The Instrument of Government (regeringsform) of 1634 was a document describing the form and operation of the Swedish government, retrospectively regarded as the country's first constitution, although it was not intended to function as such. It was composed by the Lord High Chancellor, Axel Oxenstierna, and was adopted by the Riksdag of the Estates (Swedish Parliament) on 29 July 1634. It was rendered void when the Riksdag repudiated it in 1680.

==Background==
After King Gustav II Adolf was killed at the Battle of Lützen (1632), the Swedish crown passed to his daughter, Christina. However, she was only five years old at the time, and so power was exercised in her name by the Council of the Realm. As the dominant figure on the Council was the Lord High Chancellor, Axel Oxenstierna, he therefore became the effective regent of Sweden. However, he was at the time out of the country, having been accompanying King Gustav on his campaigns in Germany, and he chose to remain in Mainz to direct military operations rather than returning to Sweden. Indeed, he did not come back to Sweden until 1636, and it was during this period of absence that he composed the Instrument of Government.

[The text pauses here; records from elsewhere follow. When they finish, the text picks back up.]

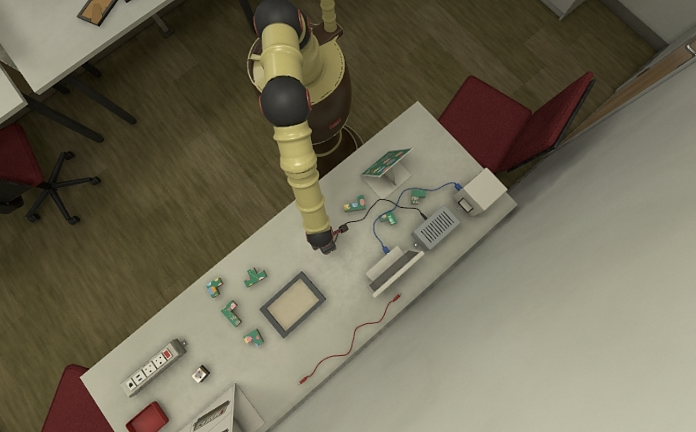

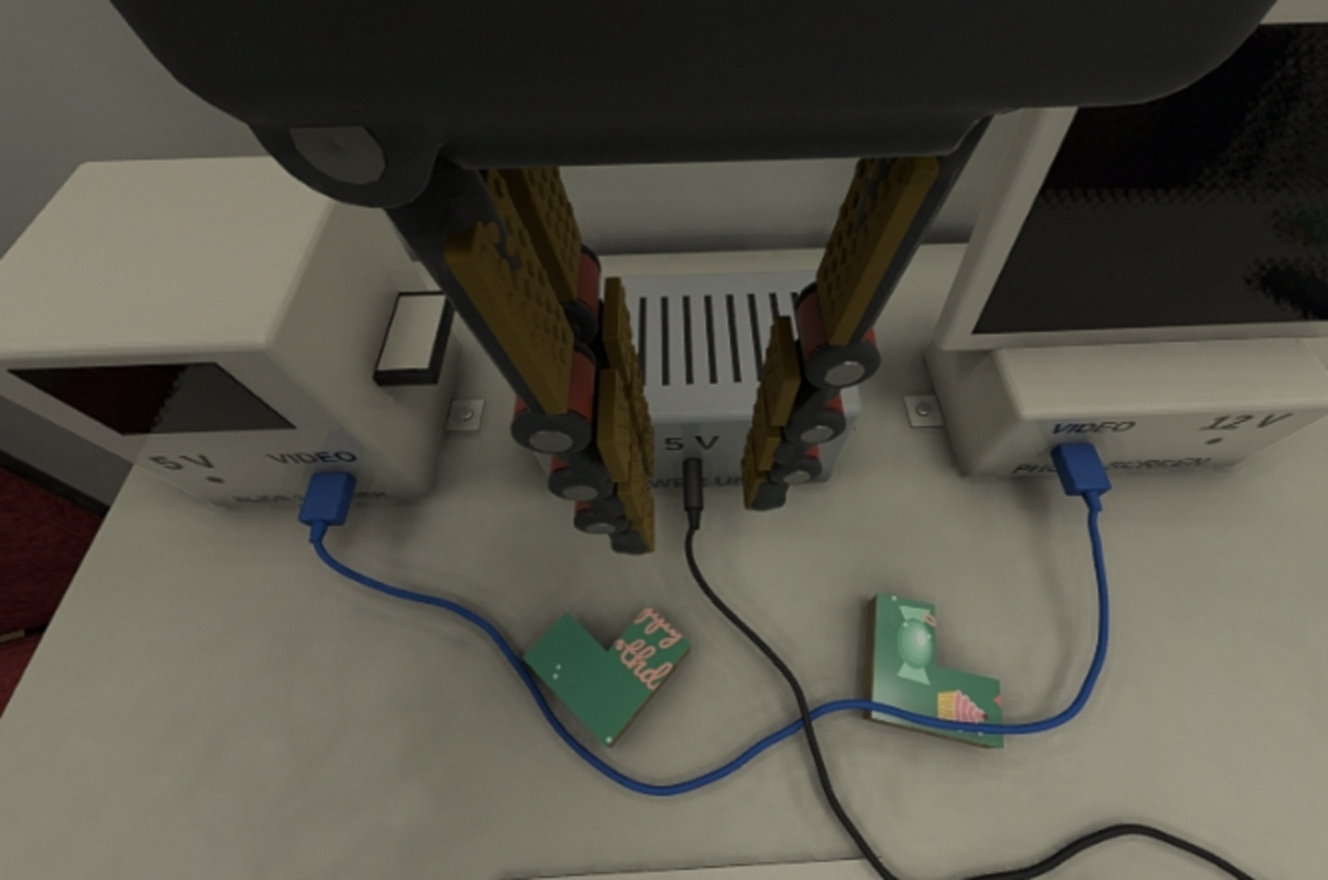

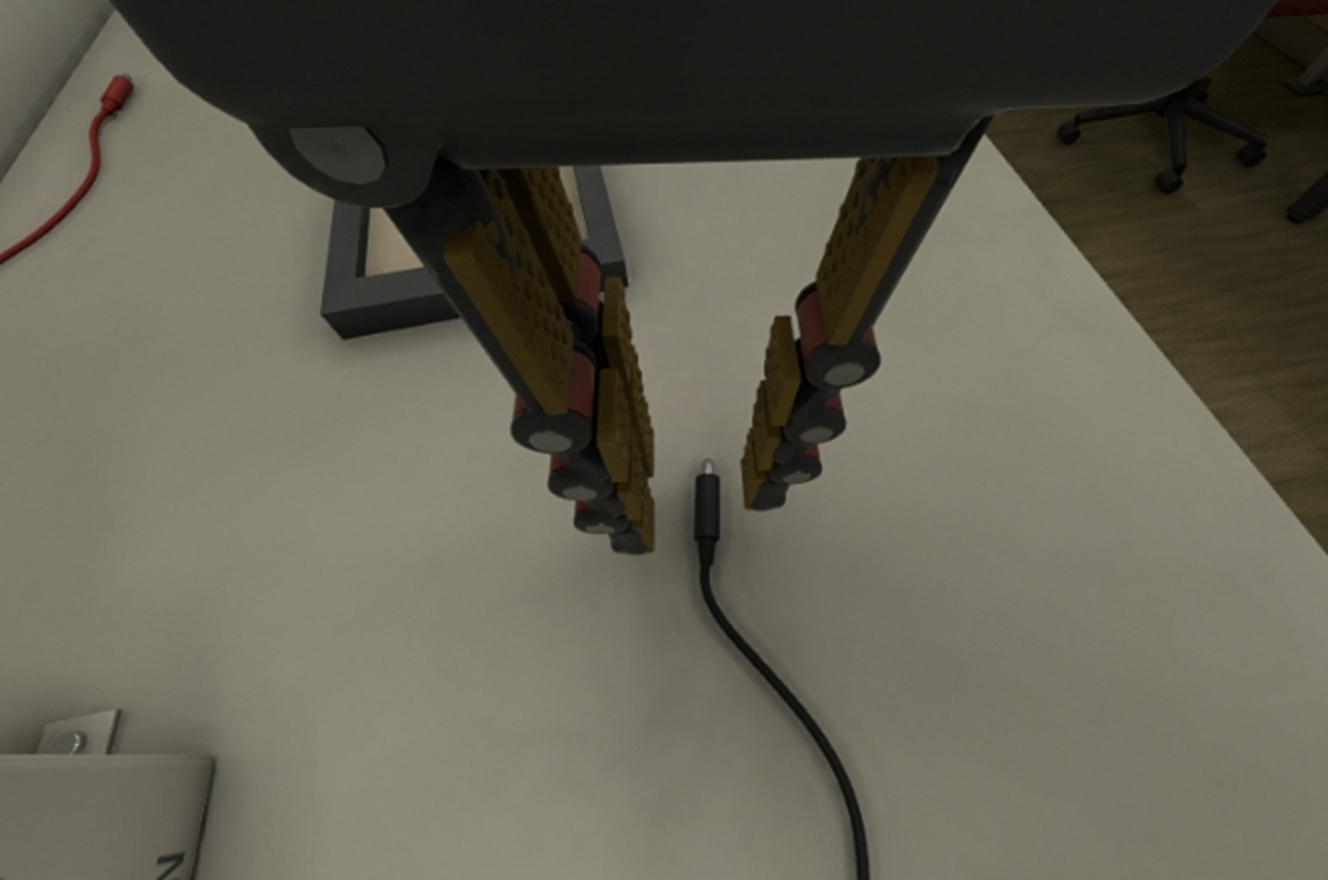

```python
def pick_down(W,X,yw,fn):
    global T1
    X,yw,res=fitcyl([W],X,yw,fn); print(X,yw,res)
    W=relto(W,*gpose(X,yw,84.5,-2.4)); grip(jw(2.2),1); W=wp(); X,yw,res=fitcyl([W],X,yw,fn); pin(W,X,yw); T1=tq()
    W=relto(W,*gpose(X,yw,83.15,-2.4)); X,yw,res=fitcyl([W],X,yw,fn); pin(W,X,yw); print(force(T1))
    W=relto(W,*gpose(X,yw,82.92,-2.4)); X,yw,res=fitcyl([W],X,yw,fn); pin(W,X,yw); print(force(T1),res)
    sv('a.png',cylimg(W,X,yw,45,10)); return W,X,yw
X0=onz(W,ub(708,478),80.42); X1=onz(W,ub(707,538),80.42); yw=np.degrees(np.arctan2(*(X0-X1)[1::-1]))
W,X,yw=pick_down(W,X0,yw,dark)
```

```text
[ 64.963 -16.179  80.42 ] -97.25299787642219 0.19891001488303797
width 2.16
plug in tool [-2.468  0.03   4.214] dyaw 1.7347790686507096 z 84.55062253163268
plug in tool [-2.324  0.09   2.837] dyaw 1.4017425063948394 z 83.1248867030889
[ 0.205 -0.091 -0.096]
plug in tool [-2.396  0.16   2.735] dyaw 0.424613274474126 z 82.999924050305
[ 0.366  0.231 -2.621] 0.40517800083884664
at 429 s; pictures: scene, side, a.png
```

Oxenstierna's primary purpose in drawing up the 1634 Instrument was not to effect a major change in Sweden's form of government (as would be the case with the later Instruments of Government promulgated in 1719, 1772 and 1809), but rather to describe its existing structures and norms, and to clarify the division of responsibilities among different royal officials, in order to ensure that the regency government functioned smoothly in his absence.

==Description==
The Instrument of Government was the first attempt to systematically describe and regulate the structures of Swedish government and administration, as well as the judiciary and the armed forces. It also instituted a number of reforms, such as decreeing that the number of members of the Council of the Realm, hitherto an ad hoc gathering of the king's advisors, was to be fixed at twenty-five (Article #5). It furthermore established that the Council was to be headed by the five Great Officers of the Realm; one of these was Oxenstierna himself (as Lord High Chancellor), while two others were kinsmen of his, namely his brother Gabriel Gustafsson Oxenstierna (as Lord High Steward) and their cousin Gabriel Bengtsson Oxenstierna (as Lord High Treasurer).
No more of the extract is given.